In fact, millennials have opened personal loans at nearly double the rate their Generation X counterparts did at the same age, a new study has found. Adults between the ages of 21 and 34 also have a strong appetite for auto loans, opening them at a 21 percent higher rate than the previous generation.

This type of usage could affect young adults’ credit scores in ways that utilizing credit cards might not.

“They do have credit needs, they’re just using different means,” says Nidhi Verma, a co-author of the study and vice president at TransUnion, one of the three big credit bureaus.

Less reliance on credit cards

While millennials take out personal loans at a 98 percent higher rate than adults their parents’ age did, the study found Gen X consumers owned two more credit cards than millennials when they were the same age.

A combination of influences have shaped this trend.
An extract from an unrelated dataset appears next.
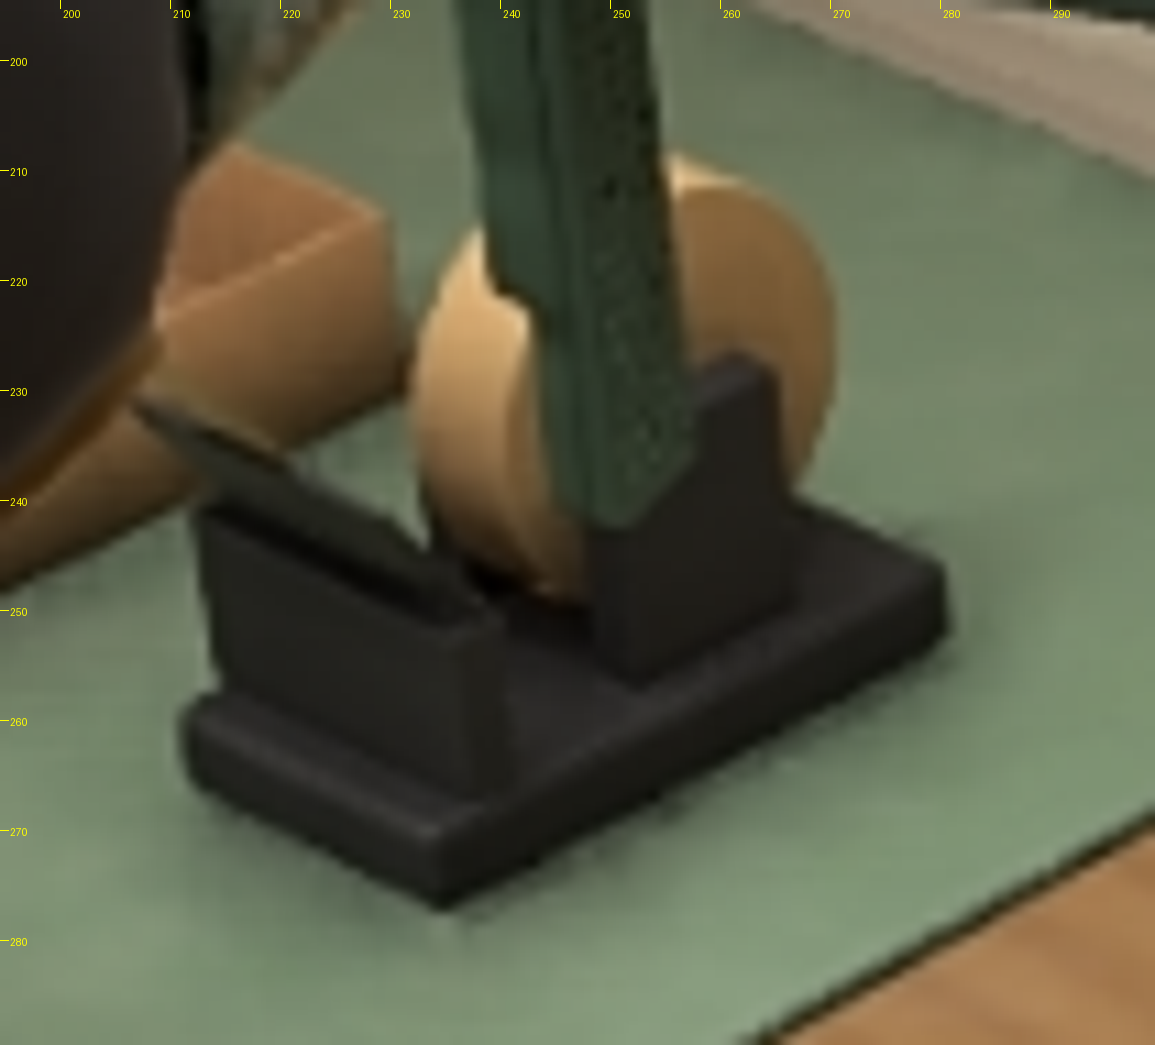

Since the implementation of the Card Act of 2009, credit card companies are no longer allowed to solicit new customers on college campuses, which helped contribute to a decline in the number of younger consumers entering the credit card market.

At the same time, demand for personal loans has exploded in recent years, aided by the growth of online personal lenders, which came of age as millennials did.
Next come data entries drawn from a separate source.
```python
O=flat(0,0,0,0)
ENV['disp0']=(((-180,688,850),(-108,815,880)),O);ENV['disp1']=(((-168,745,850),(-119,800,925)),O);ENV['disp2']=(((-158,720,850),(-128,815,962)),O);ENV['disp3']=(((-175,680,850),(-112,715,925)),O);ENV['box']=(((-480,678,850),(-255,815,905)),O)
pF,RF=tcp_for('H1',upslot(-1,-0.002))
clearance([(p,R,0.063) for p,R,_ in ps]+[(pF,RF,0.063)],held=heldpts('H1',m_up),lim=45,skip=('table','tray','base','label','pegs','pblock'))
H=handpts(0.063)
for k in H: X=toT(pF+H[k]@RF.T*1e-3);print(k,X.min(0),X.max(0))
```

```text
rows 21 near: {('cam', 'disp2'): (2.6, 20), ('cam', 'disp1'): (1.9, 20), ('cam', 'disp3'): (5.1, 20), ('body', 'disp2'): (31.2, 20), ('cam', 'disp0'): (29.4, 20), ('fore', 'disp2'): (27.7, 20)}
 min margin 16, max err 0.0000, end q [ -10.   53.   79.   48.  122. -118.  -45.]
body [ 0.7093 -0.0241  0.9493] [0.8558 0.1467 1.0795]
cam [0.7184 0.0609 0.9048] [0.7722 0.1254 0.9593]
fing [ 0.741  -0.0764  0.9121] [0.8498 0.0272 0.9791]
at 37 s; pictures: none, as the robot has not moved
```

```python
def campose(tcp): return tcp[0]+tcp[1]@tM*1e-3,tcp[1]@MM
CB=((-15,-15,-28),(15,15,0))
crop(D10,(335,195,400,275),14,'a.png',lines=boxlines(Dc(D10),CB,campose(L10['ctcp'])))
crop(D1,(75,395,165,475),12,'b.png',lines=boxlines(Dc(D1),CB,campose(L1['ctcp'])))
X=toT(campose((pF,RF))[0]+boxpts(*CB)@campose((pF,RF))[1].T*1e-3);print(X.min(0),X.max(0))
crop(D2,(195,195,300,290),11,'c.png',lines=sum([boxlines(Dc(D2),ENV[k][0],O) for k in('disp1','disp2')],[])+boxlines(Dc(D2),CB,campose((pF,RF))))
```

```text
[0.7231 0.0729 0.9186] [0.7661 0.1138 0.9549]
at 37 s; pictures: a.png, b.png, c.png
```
And the robust job market, along with favorable auto loan terms, also has boosted the rate at which millennials have financed cars.

Downside to owning fewer cards

Still, owing money on a personal or auto loan instead of owing it to a credit card company has its drawbacks.
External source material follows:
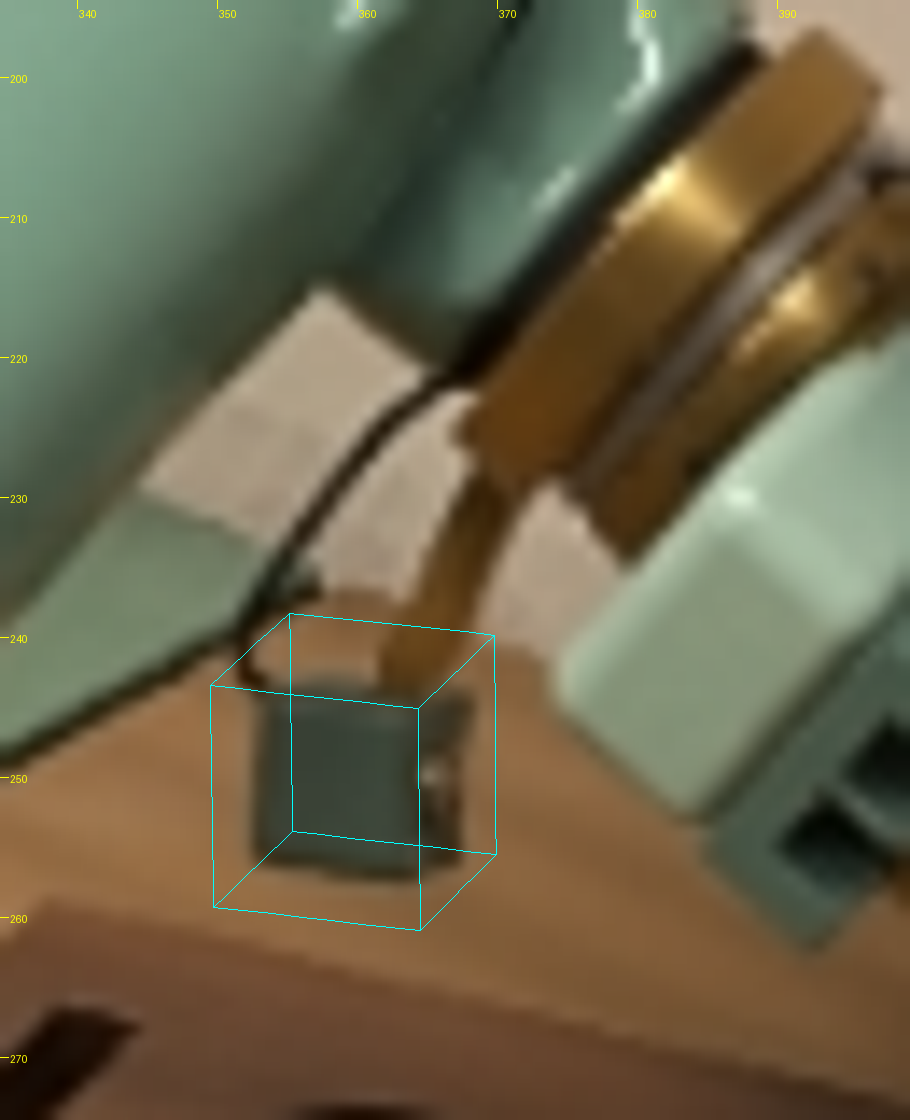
With a personal loan, there’s no guarantee that your payment behavior will be reported to the three major credit bureaus, which means you may be missing out on an opportunity to build a strong credit profile, says John Ulzheimer, a nationally recognized credit expert. But with credit cards, it’s “a guarantee” that when you make — or miss — a payment it will affect your credit report, he says.

A strong credit score can get you more favorable rates on every type of loan, including a mortgage, something the majority of millennials say they want. The TransUnion survey found that nearly 75 percent of millennials said they plan to purchase a home in the future, but also found that access to mortgages has declined dramatically for 21 to 34 year olds, who represent more than half of the buying power in the United States by income distribution.

What you should do

Even if you have no intention of using one, it can still make sense to own a credit card on top of having another type of loan, says Greg McBride, CFA, Bankrate.com’s chief financial analyst.

“A diverse mix of credit is a plus for your credit score as it shows prospective creditors a successful track record in managing various forms of credit,” McBride says.

When credit cards win

If you’ve shunned credit cards in favor of debit cards and personal loans, it may cost you more over time.

First, if you pay your credit card balance in full every month, you’ll never have to pay interest. Interest charges are all-but guaranteed on personal loans.

“For all the vilification credit cards get, it’s the only extension of credit where paying interest is optional,” Ulzheimer says. “You can’t say that about any type of loan.”

And when you use a debit card at the register — or have to pay off a personal loan — you typically sacrifice the opportunity to earn points or cash-back rewards that some credit cards offer.